Here are two of my favorite poems I've written about Cornwall:
The Cornish and the Gorse
If you grasp the gorse, or fall into the furze
and rake your skin, you take on Cornish character.
The Cornish and the gorse are either side of one green leaf.
They are synonyms, inseparable,
they swap their substance and their breaths.
Call it what you will, your fancy's choice,
When rich in bloom say golden gorse,
When plain greygreen say furze.
Both its names are coarse and carry spines,
long and maddening and fierce.
For long years of the backalong, poor Cornish women
carried boiler, clothes and brandis to the well
and gathered furze to build their fires.
Rinsed clothes were spread upon the furze to dry
while the women bit the spines from out their fingers.

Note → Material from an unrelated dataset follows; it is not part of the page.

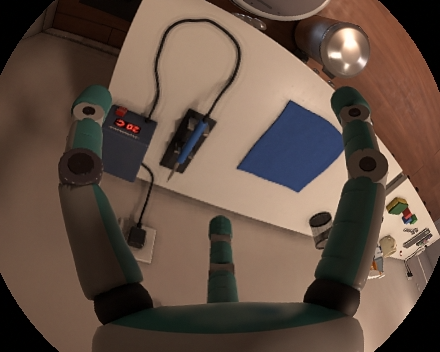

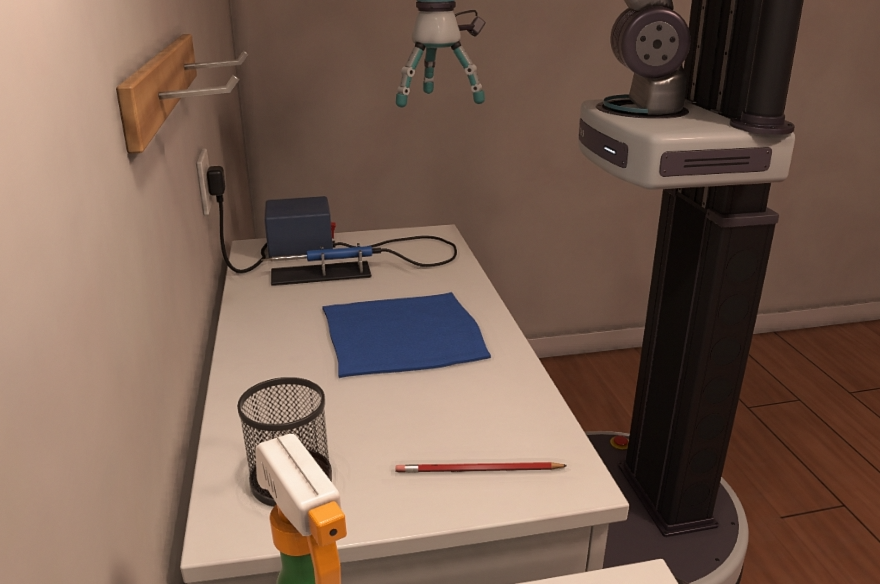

Cornwall cannot be thought without the golden gorse.
For century heaped on century, children of the poor
who had no turves walked to landlords' hedge and
furze brake to gather stog and branch, fuel to heap on
upturned kettle to bake pasty, barley bread and pie.
For forever and for more the Cornish and the gorse
have shared their very elements: oxygen held now
in leaf, exhaled, and now in blood,
carbon now in branch of gorse and now
in bones dug into churchyard soil.
The Cornish have from time unknown
laid their bones in earth to give the furze their fertile fire
to transform into branch and golden flower—
on sacred hearth the furze returned the fire it stored
and warmed the winter gales.
The furze brake always spreads and grows
across the Cornish moorlands
strung with menhir, ring and bones,
graced with bracken, heather bell and ling.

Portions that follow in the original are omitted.